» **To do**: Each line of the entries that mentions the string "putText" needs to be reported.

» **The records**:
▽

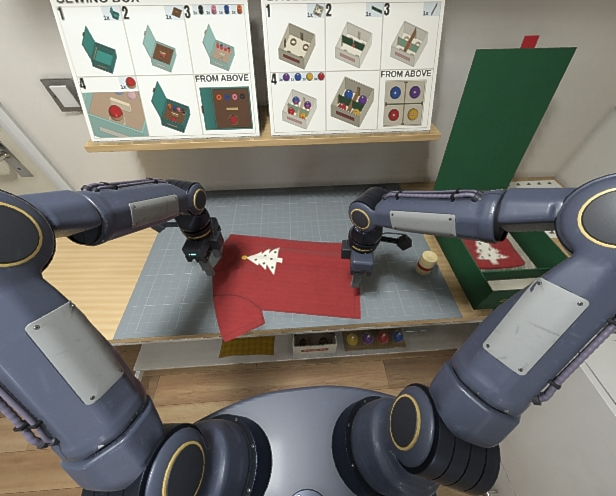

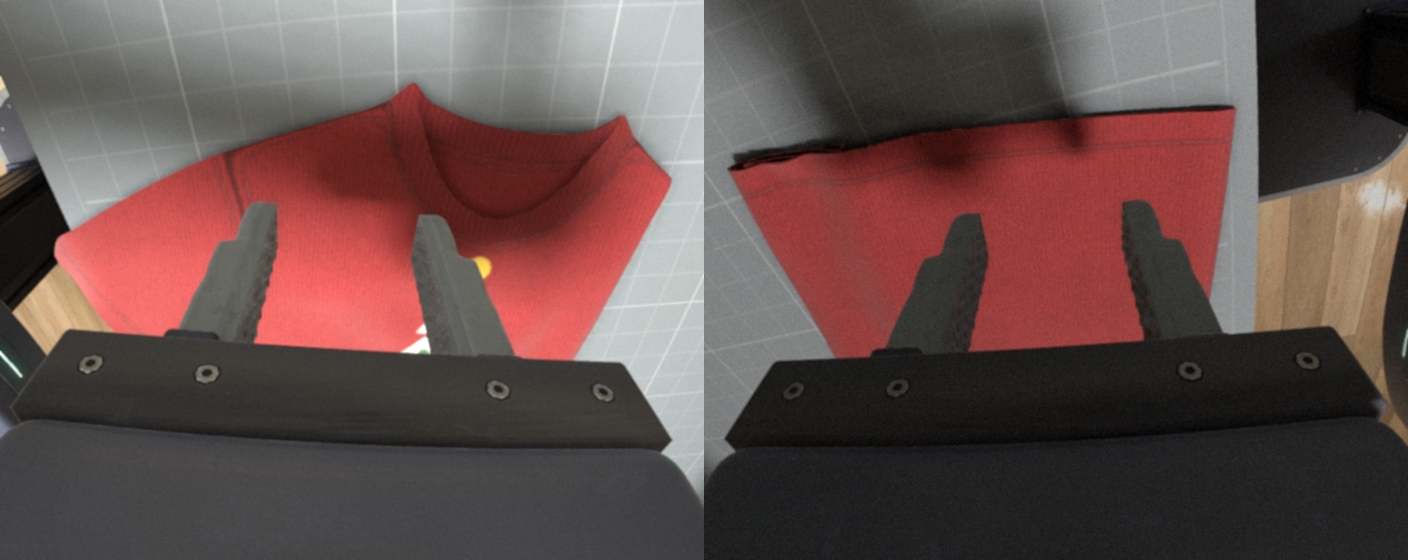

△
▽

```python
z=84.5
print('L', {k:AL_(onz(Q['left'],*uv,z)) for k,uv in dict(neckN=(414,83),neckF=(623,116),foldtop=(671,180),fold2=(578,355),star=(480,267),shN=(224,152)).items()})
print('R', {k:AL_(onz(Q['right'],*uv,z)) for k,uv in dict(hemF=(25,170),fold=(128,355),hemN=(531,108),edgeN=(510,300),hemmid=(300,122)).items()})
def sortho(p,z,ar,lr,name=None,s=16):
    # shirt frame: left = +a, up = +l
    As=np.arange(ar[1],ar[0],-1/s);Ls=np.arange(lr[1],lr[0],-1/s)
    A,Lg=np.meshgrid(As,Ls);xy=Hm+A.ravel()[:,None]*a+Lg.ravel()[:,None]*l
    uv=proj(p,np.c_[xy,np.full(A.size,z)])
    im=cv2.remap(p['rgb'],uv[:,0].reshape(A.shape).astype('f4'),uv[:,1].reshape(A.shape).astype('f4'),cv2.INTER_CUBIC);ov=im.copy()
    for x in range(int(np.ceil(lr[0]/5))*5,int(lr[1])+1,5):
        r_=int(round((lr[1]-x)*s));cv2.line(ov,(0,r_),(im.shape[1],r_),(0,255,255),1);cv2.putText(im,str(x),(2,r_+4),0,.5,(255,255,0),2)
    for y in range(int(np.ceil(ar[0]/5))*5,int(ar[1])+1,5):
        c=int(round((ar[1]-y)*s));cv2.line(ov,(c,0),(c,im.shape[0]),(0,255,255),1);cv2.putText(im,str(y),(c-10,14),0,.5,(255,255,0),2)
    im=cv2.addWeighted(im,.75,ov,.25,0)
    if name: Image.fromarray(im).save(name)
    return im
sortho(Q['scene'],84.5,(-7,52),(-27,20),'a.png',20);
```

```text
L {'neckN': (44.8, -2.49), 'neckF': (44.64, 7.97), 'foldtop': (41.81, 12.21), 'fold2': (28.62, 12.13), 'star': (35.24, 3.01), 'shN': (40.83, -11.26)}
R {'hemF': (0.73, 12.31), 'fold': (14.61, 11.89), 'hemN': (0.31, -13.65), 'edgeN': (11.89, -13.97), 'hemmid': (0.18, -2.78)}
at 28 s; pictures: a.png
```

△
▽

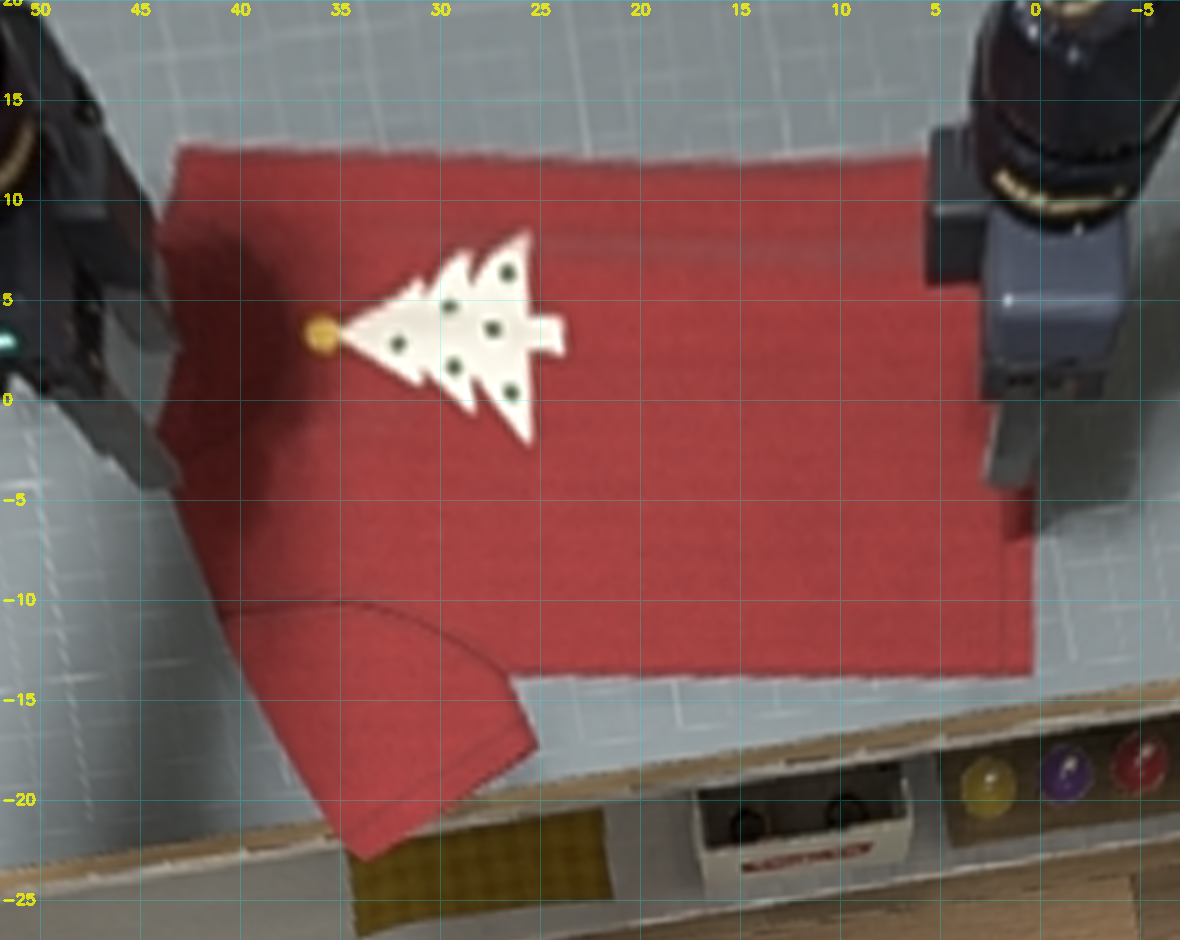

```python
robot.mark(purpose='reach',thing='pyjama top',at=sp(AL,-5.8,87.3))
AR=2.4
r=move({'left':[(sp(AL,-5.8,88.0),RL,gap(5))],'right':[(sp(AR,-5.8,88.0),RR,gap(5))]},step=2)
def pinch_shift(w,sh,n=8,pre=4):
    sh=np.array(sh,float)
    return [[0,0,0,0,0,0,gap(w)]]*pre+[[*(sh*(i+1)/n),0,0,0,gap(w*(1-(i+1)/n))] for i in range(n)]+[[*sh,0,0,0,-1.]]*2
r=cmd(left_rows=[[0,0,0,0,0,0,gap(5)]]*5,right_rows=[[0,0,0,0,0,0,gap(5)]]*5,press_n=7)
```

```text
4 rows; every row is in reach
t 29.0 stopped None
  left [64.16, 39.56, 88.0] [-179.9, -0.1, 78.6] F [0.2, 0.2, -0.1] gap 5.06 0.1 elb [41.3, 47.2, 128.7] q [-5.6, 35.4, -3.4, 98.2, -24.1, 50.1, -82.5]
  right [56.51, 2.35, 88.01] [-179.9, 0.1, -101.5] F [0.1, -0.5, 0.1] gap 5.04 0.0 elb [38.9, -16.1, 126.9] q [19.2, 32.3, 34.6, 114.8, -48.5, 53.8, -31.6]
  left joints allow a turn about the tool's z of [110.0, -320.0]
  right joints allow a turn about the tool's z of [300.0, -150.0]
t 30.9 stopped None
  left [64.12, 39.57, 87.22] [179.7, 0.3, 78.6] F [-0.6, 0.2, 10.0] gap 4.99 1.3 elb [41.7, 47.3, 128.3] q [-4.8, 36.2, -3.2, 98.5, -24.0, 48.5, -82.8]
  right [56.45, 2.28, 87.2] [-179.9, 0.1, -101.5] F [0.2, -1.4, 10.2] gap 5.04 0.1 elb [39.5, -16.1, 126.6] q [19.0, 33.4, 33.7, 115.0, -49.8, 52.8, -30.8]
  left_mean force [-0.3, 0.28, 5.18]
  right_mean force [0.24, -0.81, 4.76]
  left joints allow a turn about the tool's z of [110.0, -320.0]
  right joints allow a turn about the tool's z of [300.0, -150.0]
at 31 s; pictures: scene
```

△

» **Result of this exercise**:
        r_=int(round((lr[1]-x)*s));cv2.line(ov,(0,r_),(im.shape[1],r_),(0,255,255),1);cv2.putText(im,str(x),(2,r_+4),0,.5,(255,255,0),2)
        c=int(round((ar[1]-y)*s));cv2.line(ov,(c,0),(c,im.shape[0]),(0,255,255),1);cv2.putText(im,str(y),(c-10,14),0,.5,(255,255,0),2)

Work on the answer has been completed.